In the longer term, offshore rigs in Louisiana are down 2.3% year-on-year and 40.0% below the 2004-08 timestep. On a global level, rig operators are reacting as they can be expected to, natural gas rig counts grew at the start of the year in anticipation of the cold winter, peaking at 244 in February, but have fallen as prices stalled and collapsed in the following months.
On the other hand, strong crude oil prices brought oil rigs in April to an annual high of 808, 8.02% above 2009. Russia does not report its rig counts to Baker Hughes, but the global level jibes with reports of crude production in Russia hitting post-Soviet highs and natural gas production plunging to its lowest point in years.

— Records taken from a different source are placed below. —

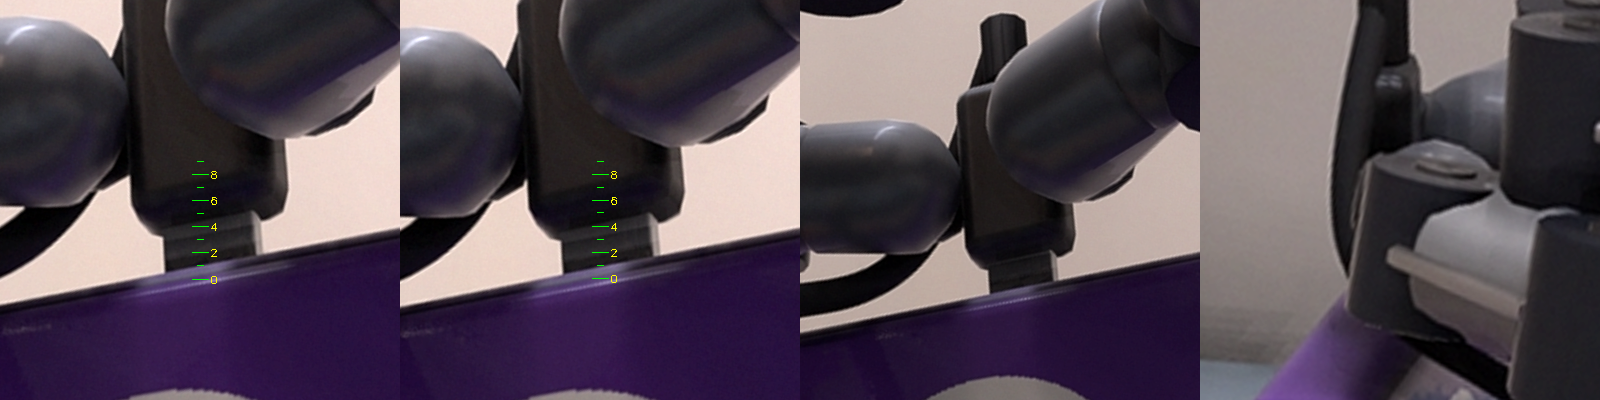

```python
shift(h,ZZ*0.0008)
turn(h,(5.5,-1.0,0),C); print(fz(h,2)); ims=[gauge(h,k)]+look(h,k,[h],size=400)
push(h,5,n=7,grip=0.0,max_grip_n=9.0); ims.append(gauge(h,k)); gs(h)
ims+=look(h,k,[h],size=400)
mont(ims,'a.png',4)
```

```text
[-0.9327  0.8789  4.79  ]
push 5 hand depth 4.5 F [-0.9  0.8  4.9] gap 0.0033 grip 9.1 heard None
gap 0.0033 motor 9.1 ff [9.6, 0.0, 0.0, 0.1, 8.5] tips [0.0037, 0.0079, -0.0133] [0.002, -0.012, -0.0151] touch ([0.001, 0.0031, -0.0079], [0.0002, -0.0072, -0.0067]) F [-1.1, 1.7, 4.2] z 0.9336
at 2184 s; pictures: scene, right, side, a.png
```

Keep in mind that Gazprom, Russia’s state-controlled gas company, is the largest producer of natural gas in the world. The firm saw strong earnings in Q4 2009, but if it pulls back production due to lower natural gas prices, Europe will likely be forced to bid the ICE natty contract higher.
Domestically, we do not see the Deepwater Horizon spill having a tangible effect on energy supplies in the short term.
Operators are not idling offshore rigs and oil and gas are being pumped to shore via pipe-line. This fact, combined with continued strength in natty production, leaves us very wary of being bullish in the Henry Hub. In the longer term, the spill has severely crippled President Obama’s plans for expanded offshore drilling. The federal government has already placed a moratorium on all new rig permits until the end of May.
Rumblings have begun to grow about an energy shortage, which helped push the crude contract for December 2018 above $100.00. Until we see something concrete, here at The Schork Reportwe are unwilling to trade this rumor in either direction. Besides, to use another quote from Keynes, “In the long run, we’re all dead.”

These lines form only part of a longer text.